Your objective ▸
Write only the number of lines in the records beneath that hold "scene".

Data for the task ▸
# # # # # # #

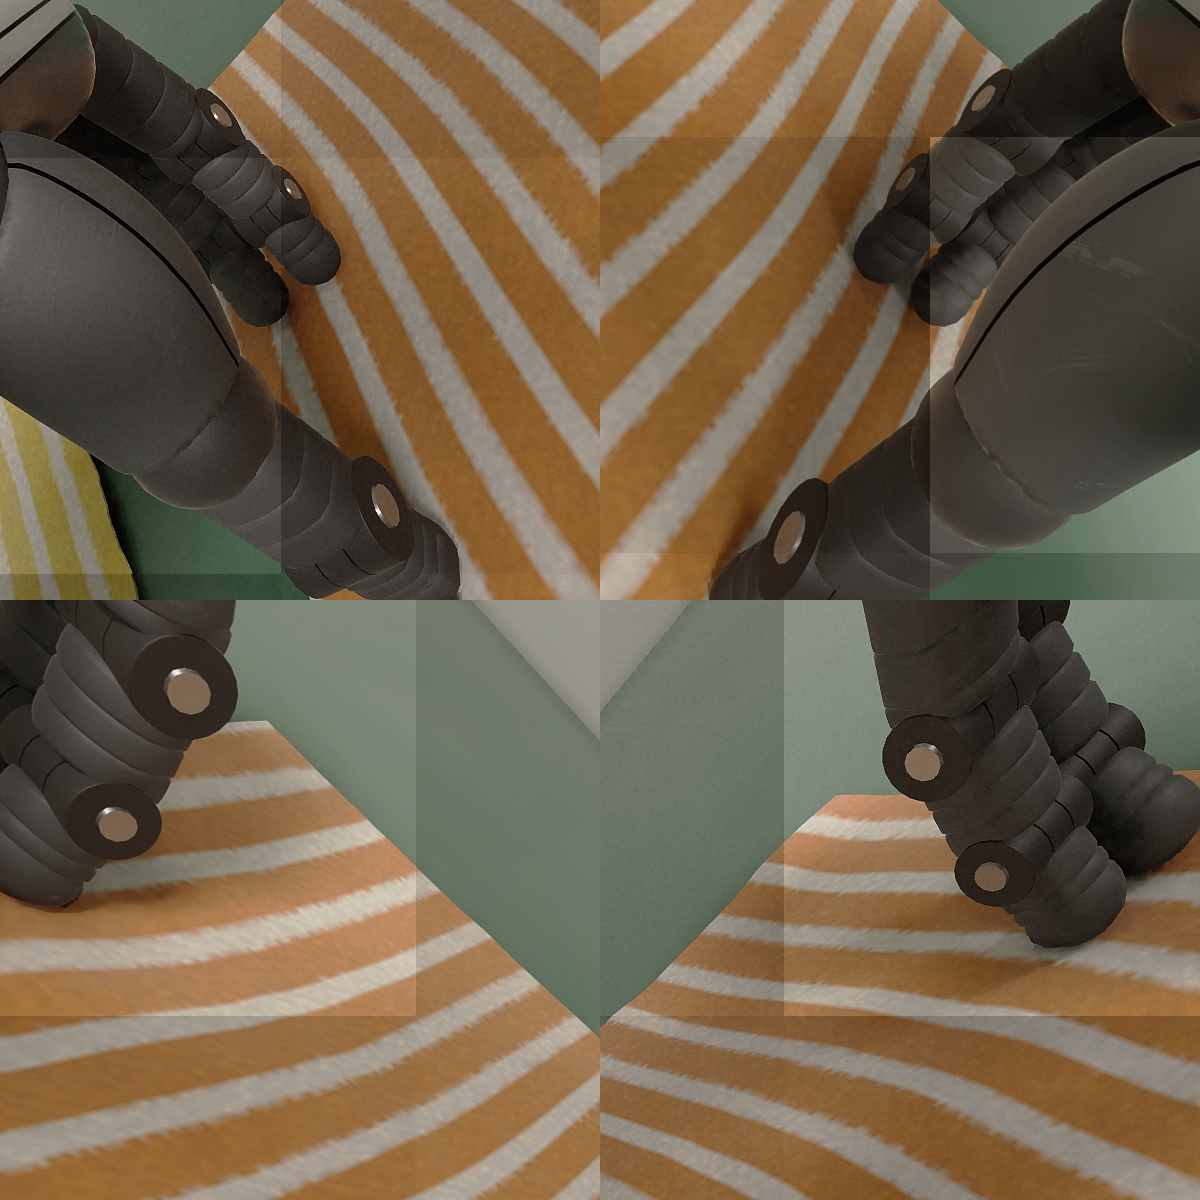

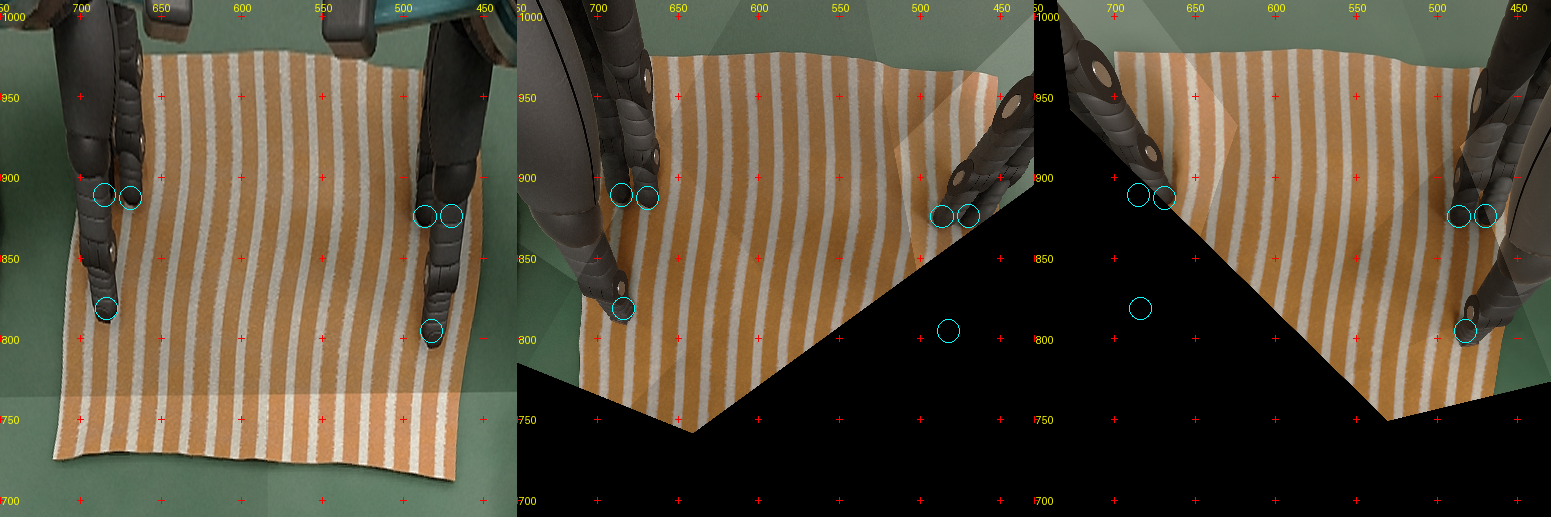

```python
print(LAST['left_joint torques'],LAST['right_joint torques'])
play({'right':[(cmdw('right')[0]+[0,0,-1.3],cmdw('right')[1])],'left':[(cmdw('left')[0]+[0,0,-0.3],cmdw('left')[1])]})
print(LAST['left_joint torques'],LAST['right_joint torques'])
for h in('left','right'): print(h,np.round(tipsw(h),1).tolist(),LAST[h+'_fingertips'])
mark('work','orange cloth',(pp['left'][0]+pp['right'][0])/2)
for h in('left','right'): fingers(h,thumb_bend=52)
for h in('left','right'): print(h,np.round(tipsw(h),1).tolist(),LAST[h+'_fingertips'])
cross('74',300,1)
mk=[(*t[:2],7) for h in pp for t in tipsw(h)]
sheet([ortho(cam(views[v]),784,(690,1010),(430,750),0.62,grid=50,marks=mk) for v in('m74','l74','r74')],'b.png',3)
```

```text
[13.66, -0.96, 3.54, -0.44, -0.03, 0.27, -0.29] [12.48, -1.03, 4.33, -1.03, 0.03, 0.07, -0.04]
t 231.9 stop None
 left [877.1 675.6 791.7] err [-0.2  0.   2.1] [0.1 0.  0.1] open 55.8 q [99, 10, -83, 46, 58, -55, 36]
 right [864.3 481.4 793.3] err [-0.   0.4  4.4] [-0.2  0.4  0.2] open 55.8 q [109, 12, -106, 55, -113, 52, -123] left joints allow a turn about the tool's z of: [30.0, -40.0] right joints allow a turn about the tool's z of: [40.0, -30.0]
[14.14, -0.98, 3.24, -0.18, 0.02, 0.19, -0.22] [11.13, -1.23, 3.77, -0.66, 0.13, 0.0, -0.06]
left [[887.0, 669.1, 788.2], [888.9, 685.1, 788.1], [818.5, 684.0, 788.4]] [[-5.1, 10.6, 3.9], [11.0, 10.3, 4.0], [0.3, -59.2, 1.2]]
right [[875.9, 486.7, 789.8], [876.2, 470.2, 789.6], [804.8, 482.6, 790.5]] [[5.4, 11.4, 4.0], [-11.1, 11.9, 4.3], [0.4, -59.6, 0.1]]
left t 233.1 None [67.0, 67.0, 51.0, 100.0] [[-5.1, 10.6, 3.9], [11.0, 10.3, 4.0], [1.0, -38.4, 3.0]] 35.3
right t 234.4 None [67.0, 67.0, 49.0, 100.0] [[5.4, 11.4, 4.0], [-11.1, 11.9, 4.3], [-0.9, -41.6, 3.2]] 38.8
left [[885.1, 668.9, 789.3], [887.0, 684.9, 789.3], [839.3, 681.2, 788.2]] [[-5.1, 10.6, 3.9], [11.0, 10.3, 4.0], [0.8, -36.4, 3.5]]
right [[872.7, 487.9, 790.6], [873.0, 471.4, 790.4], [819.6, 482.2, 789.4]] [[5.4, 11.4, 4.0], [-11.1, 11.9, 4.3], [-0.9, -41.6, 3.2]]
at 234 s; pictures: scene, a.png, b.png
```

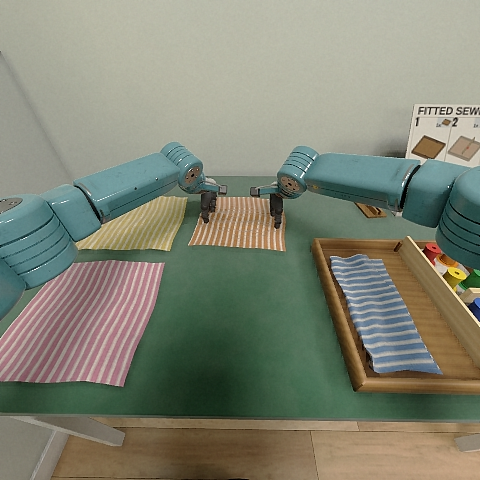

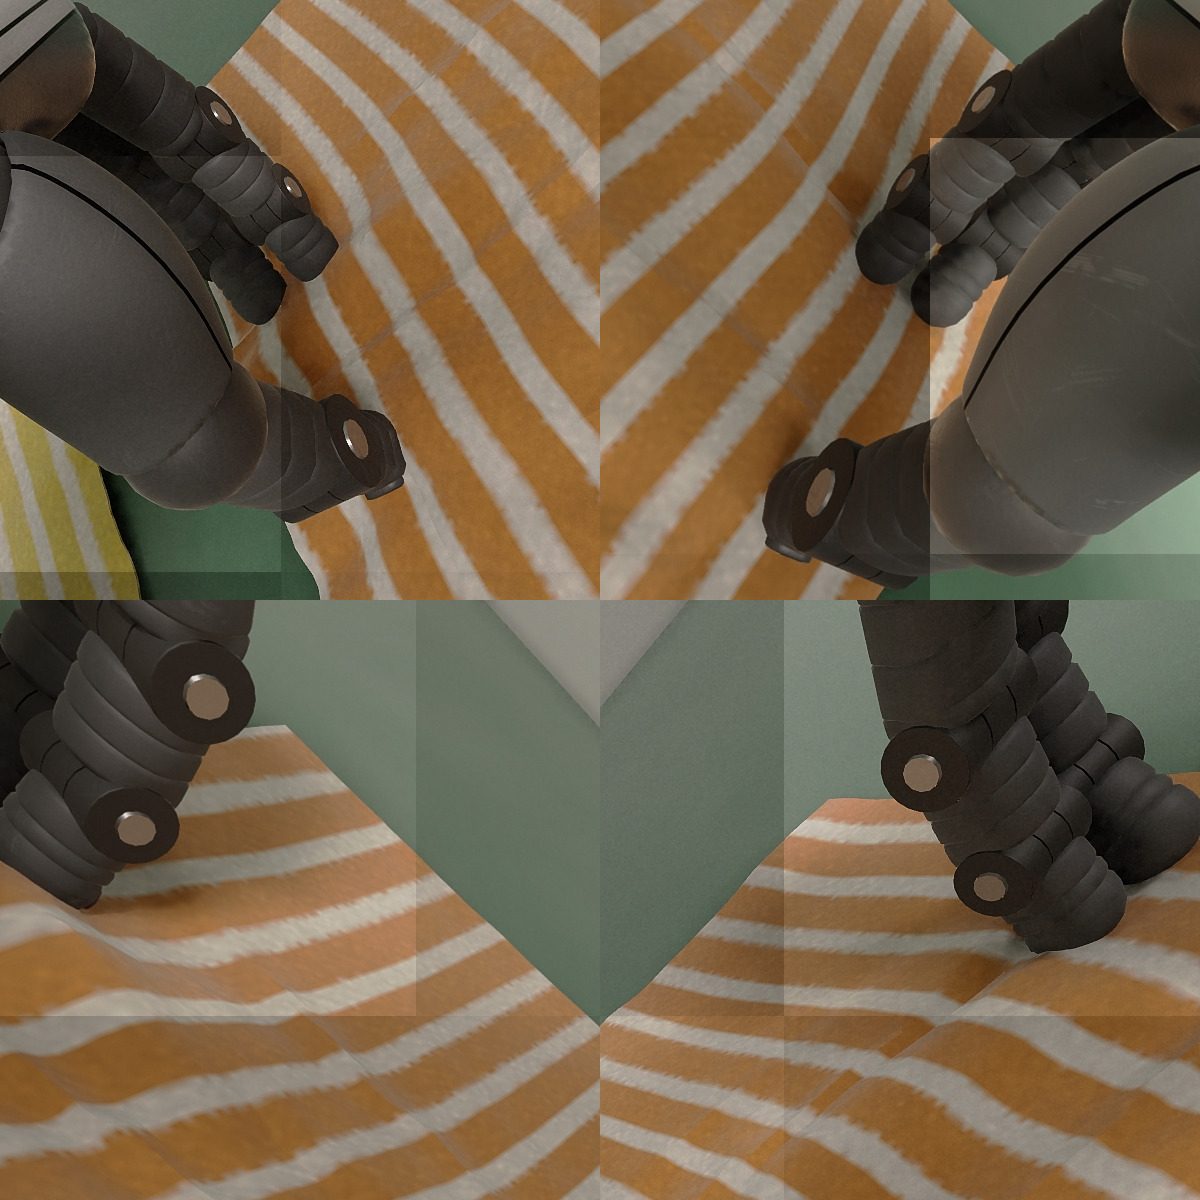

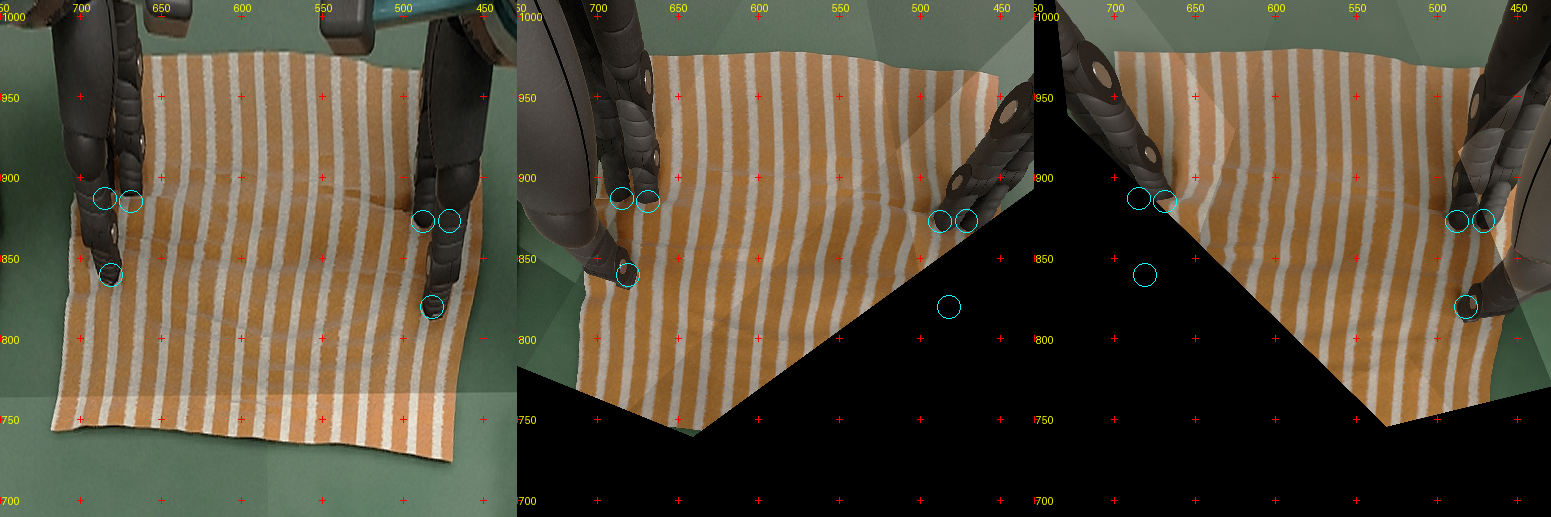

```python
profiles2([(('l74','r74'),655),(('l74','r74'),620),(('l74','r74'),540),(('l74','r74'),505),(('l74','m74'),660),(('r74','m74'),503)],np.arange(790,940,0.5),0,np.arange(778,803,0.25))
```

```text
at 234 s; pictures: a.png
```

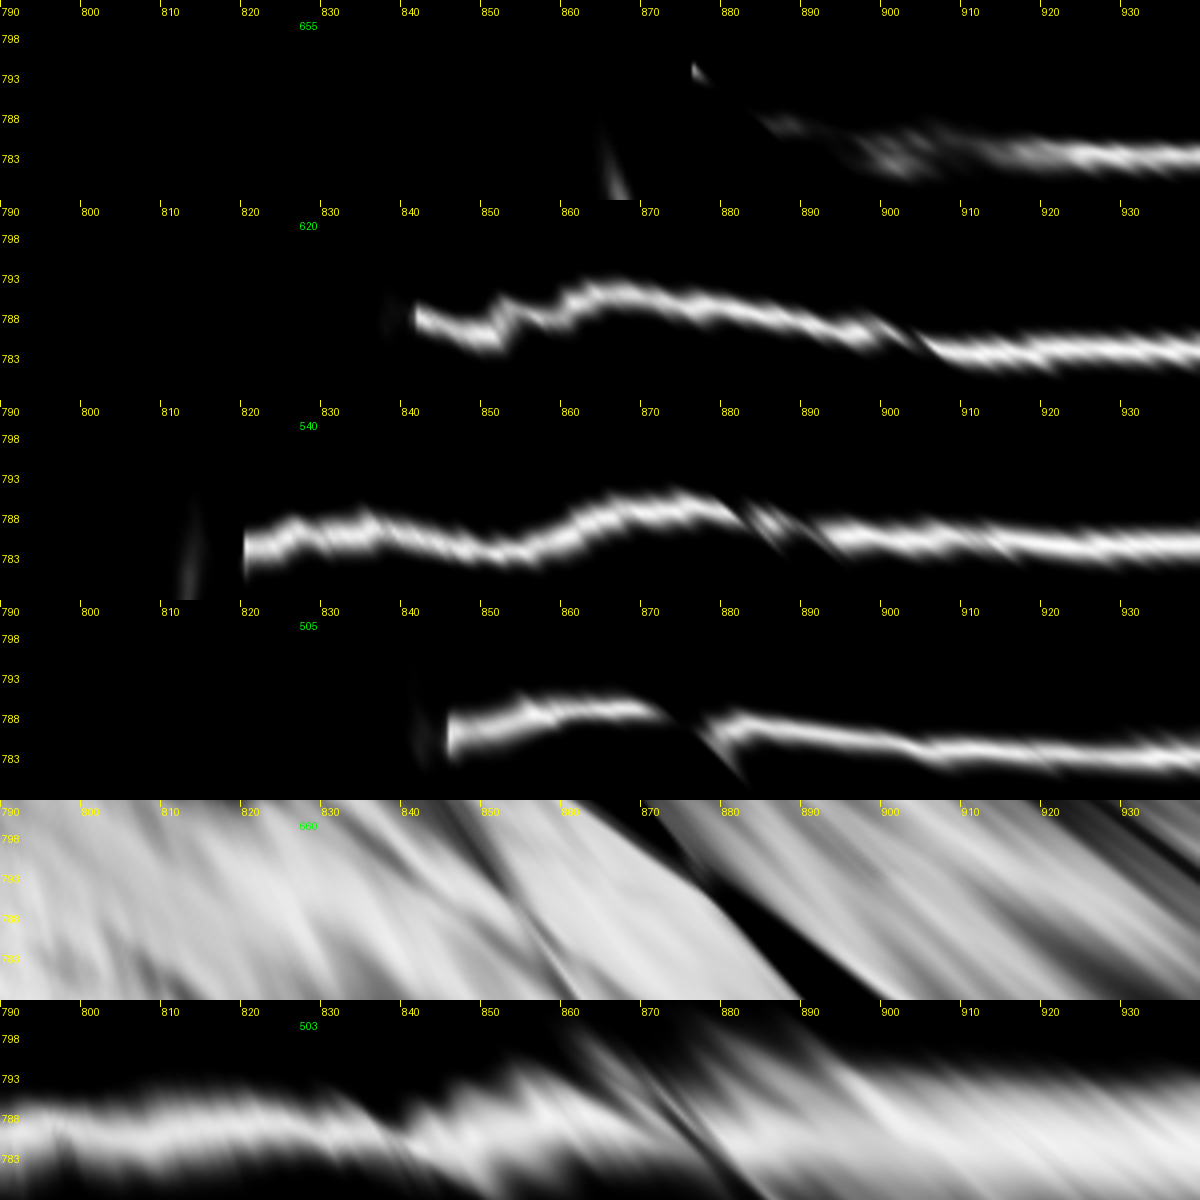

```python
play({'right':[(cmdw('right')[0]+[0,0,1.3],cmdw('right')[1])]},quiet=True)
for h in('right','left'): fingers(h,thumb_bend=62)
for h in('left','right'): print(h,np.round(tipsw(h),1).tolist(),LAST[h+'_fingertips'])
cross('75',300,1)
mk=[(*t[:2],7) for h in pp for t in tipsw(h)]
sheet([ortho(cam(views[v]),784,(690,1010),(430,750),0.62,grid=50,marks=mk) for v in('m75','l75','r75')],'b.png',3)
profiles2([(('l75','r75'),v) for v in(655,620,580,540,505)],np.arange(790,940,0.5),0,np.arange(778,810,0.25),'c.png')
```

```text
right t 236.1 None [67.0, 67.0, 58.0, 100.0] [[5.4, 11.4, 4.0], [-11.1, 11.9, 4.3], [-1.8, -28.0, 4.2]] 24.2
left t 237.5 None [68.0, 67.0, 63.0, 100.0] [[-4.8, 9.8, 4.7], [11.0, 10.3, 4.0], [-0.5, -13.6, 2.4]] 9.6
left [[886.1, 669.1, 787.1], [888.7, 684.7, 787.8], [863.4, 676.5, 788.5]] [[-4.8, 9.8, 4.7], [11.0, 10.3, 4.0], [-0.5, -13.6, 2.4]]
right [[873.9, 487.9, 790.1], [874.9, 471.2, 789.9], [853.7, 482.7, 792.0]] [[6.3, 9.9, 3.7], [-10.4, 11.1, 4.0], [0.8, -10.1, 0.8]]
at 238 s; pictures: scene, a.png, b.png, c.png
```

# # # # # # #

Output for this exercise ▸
2